Dancing in Rainbows

poem by Susan Lendroth , illustrated by Amy Golbach

Learning intention:

I am learning to identify the effect of imagery in texts so that I can make the texts I write more vivid for the reader.

Success criteria:

  • I can make a sketch responding to imagery in a poem.
  • I can identify examples of imagery and the senses they evoke.
  • I can compose examples of imagery to describe a season.
  • I can make a sketch based on the imagery in my partner’s poem.
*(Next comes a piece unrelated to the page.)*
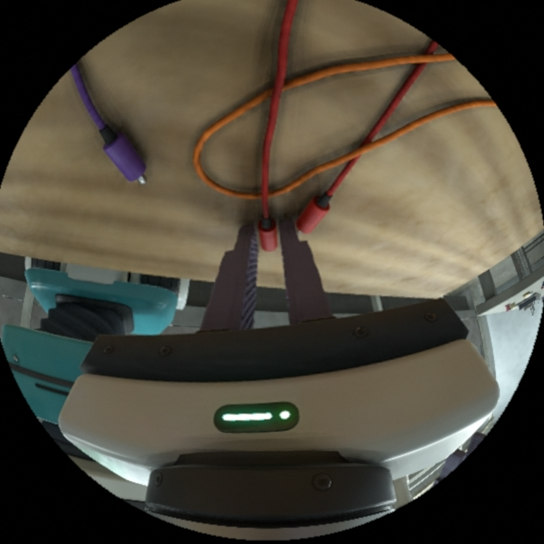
Read Dancing in Rainbows aloud or listen to the audio version. At this stage do not allow students to see the image that accompanies the poem. Instruct students to sketch what they imagine the scene described in the poem to look like. You may need to read the poem more than once for students to have a clear image of the scene in their minds before they begin sketching. Invite students to share their sketches and discuss students’ interpretations.

Read Dancing in Rainbows again and discuss language used in the poem that provided students with a clear idea of what the scene might look like. Examples include:

busy fans spin and whir

my ice block is dripping

mum turns on the sprinkler

we dance in rainbows

Inform students that these are examples of imagery, where words are used to create a clear picture in readers’ minds. Tell students that imagery often engages multiple senses. Identify the senses evoked by each of the examples of imagery.
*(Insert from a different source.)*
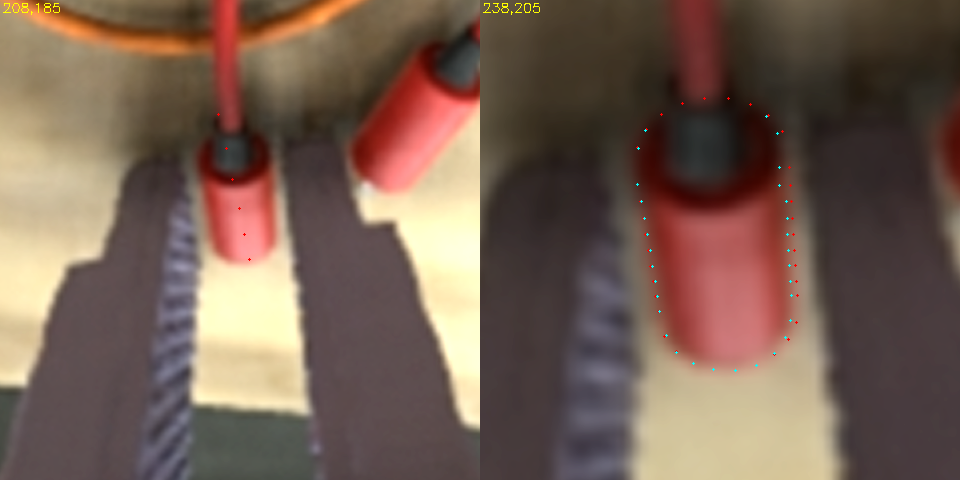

The temperature’s rising (touch)

busy fans spin and whir (sight)

my ice block is dripping (sight)

mum turns on the sprinkler (sight)

to fling sun-dazzled spray (sight and touch)

we dance in rainbows (sight)

on a hot summer’s day (touch)

Reveal the illustration that accompanies Dancing in Rainbows. Discuss the following questions:

  • What in the illustration is similar to your sketch? What is different?
  • Are there any elements in the illustration that you feel don’t match the descriptions in the poem? If yes, which?

Inform students that they will be composing examples of imagery to describe a scene. They will then be sharing their examples of imagery with their partner. Their partner will listen to the imagery before composing a sketch of the scene described. Tell students that first you will be creating an example collaboratively. To do this, complete the following steps:

  • Discuss ideas students associate with a different season, winter. Sample responses include winter hats, frozen toes, hot drinks, condensation on the windows.
  • Instruct students to sketch their idea of winter. Tell students not to show their sketches to anyone. Make a quick sketch of your own. Encourage children to incorporate cultural knowledge such as of flora and fauna that appear during colder months in Australia. Constellations that appear across the Southern Skies that have been used by Aboriginal and Torres Strait Islander People as a changing of the seasons. For instance, if you are on Wiradguri Country you may see Gugurmin appear in the sky around June and July (Refer to Larry Brandy’s book Wiradjuri Country for more information on this). If you are on Kamilaroi Country, Gawarrgay tells us important information relating to emu eggs. (Refer to Corey Tutts’s book The First Scientists for further information on this). If you are on Dharawal Country, then this time of the year is known as Burrugin. It is also indicated by the Burringoa producing flowers. (Refer to D’harawal Calendar for further information on this) For further information relating to the lands on which you live and teach, please always refer to Aboriginal Education Officers, Elders, Community members and the AECG in the first instance.
  • While the students finish their sketches inform them that you will be composing examples of imagery to describe the ideas in your sketch. Note the examples on the board, for example, fluffy winter hats, frozen toes inside damp boots, wind whipping at your hair. Highlight unique and interesting interpretations.
  • Instruct the students to help you compose a brief poem that includes examples of imagery. Refer back to Dancing in Rainbows to identify the style (a rhyming poem, where the second and fourth line in each stanza rhyme) and attempt to follow this style. A sample poem is:

Winter has arrived

Things are cooling down,

Toes damp inside shoes,

Wind whipping all around

Gurgurmin is in the sky,

Burringoa is in flower,

Burrugin has arrived,

It cannot be denied.

  • Tell students to sketch an image based on the poem.
  • Show students your original sketch and compare it with the sketches students made of the poem, discussing similarities and differences.

Inform students that they will be experimenting with imagery by following the same process. Place them in pairs. Instruct them to compose examples of imagery that describe their sketches before including these in a brief poem. Tell students to share their poems with their partner. Students should make a sketch of the imagery in their partner’s poem. Once complete, students should compare the sketch they made based on their partner’s poem with the original sketch and reflect on similarities and differences.